Проснулся я оттого, что под нами взревел мотор. Сара даже не пошевелилась, когда я высунулся у нее из-под локтя, чтобы выяснить, что происходит.
— Где пропадал? — спросил сидевший за рулем Кенни, выруливая со стоянки.
— Мы уже уезжаем, сэр? — спросил я, тревожно оглядывая стоянку в поисках трейлера.
— Уже? Да мы вчера должны были отчалить. — Он полез в карман за пачкой «Мальборо».
— Сэр, пожалуйста, а мы не можем задержаться? — Я ухватился за его сиденье; грузовик набирал скорость, выезжая на шоссе, где маячили дорожные знаки развязки федеральной автострады.
— Ты сбрендил, парень! — Он включил свет в кабине. — Что ты там потерял? И откуда взял такие шмотки?
— Я познакомился с одной семьей… меня накормили, дали поносить одежду… я должен вернуть — и кроссовки тоже. И поблагодарить. Сказать спасибо и все такое, сэр…
— Ну, да, рассказывай. — рассмеялся он, — раз тебе дали такие шмотки, небось надеешься выцыганить еще чего. Нет, — покрутил он головой, — мы не вернемся. Обратной дороги нет.
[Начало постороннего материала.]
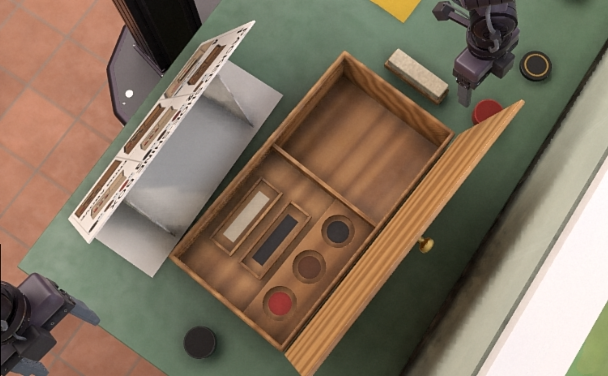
Лучше подсаживайся ко мне — покажу тебе мой новый гудок.
Во рту у меня пересохло, и я придвинулся поближе.
— Видишь медную ручку.
Он поднял мою руку и положил на золоченую цепочку, свисавшую с крыши кабины.
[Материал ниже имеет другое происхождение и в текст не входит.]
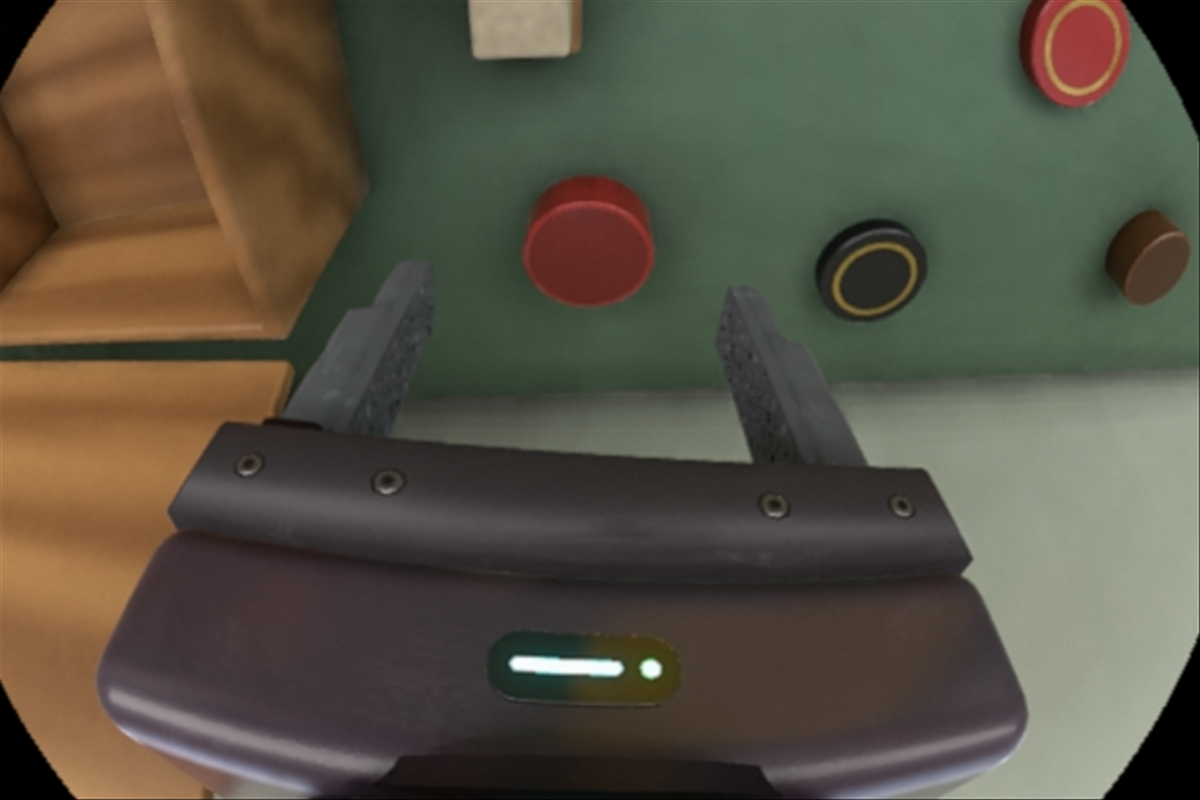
— Когда я скажу, рви ее вниз, от души.
В это время грузовик выезжал на федеральную трассу, поднимаясь на петлю развязки и вклиниваясь в транспортный поток.
— Давай!
Рев гудка раскатился вокруг.
— Разве он не прекрасен? Разве это не лучший в мире звук? — смеялся Кенни. — Тыщу семьсот долларов за него выложил!
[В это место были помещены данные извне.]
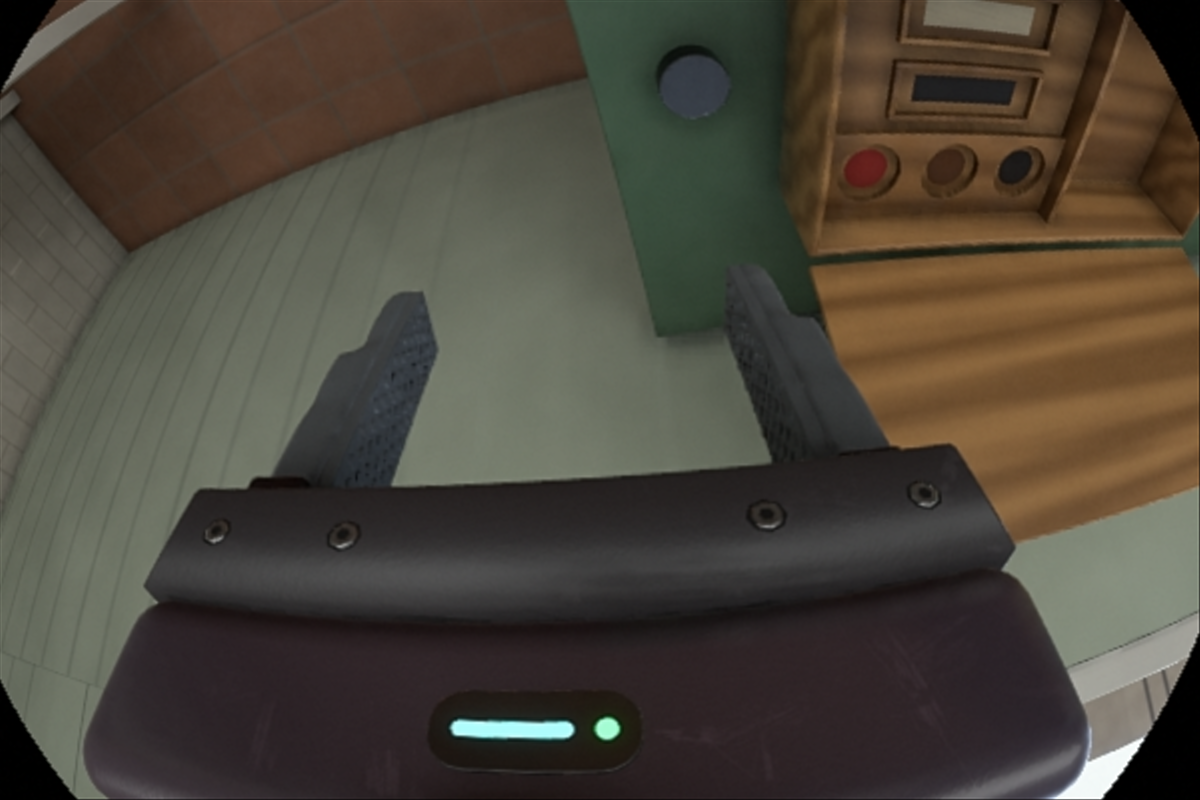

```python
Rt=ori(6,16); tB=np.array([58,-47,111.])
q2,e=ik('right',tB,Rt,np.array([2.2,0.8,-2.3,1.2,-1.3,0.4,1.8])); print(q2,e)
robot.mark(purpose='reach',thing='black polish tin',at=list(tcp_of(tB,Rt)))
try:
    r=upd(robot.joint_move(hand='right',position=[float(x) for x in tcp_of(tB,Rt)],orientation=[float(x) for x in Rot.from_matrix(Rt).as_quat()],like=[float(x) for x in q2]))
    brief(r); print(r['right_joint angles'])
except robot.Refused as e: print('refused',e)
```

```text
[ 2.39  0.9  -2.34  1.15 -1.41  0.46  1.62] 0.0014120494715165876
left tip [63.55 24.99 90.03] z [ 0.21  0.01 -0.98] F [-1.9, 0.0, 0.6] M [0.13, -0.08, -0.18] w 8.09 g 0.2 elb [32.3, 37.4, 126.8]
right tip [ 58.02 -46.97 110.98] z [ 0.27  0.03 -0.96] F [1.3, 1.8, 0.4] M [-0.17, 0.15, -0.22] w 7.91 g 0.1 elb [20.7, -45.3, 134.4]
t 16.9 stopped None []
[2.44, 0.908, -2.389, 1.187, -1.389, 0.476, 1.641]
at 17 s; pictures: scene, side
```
Когда мы помчались мимо стоянки, я еще раз дернул цепочку, посылая прощальный сигнал, улетающий в небо, точно дым от костра.
Последний раз гудок Кенни я услышал в забегаловке в окрестностях Орландо, когда нас занесло во Флориду. Я оглянулся по сторонам, но он не смолкал, продолжая звенеть в ушах. Затурканные официантки в засаленных тапочках, со сверкающими в волосах золотыми сетками, в коротких розовых юбках, обслуживали толстых мужчин и их дородных жен с лупоглазыми детьми, забивших своими телесами оранжевые пластиковые кабинки.
Никто не обратил внимания на рев гудка автопоезда. Всем и так понятно, что это проехал грузовик. Никто даже оглядываться не стал.
Моя ложка упала в «чириоуз»[8]с молоком. Сара показала мне, как делается это блюдо из хлопьев.
— Заказываешь только «чириоуз», молока не надо. Молочник на столе, зачем тратить деньги. — Она опрокинула серебряный молочник в свои хлопья и дала знак взять такой же с соседнего стола, где никого не было. — Джем бесплатно… — Она выгребла ложкой сразу полбанки земляничного джема, шпохнув остальное в мои хлопья. — Масло, конечно, тоже задаром. — Открыв пять пластиковых пакетиков, она вытряхнула светло-желтые комочки в миску и жестом указала мне сделать то же самое. — А в приличных заведениях выставляют еще и кленовый сироп. — Она вылила половину тягучей, напоминающей мед жидкости себе в тарелку, а остаток мне, попутно измазав стол между нашими тарелками. — Теперь обведем… — Она потянулась к красной пластиковой бутылке с кетчупом и зачиркала пастой, точно красным фломастером между нашими мисками, замазав пространство на скатерти. — На пятьдесят центов — и можешь заказать деревенский сыр. — Получившуюся тюрю она стала пахтать вилкой. — Вот теперь круто. Принесите еще сливок, — сказала она официантке, когда та демонстративно громко осведомилась, будет ли она еще что-то заказывать.
— Белая шваль, стерва, — пробормотала Сара в спину уходящей официантки. — Теперь берем. — Сара взяла сахарницу таким решительным движением, точно это был пулемет, и высыпала оттуда половину содержимого в наши тарелки и на стол.
Гудок взревел снова, уже в отдалении. Три быстрых сигнала: «имел я вас всех».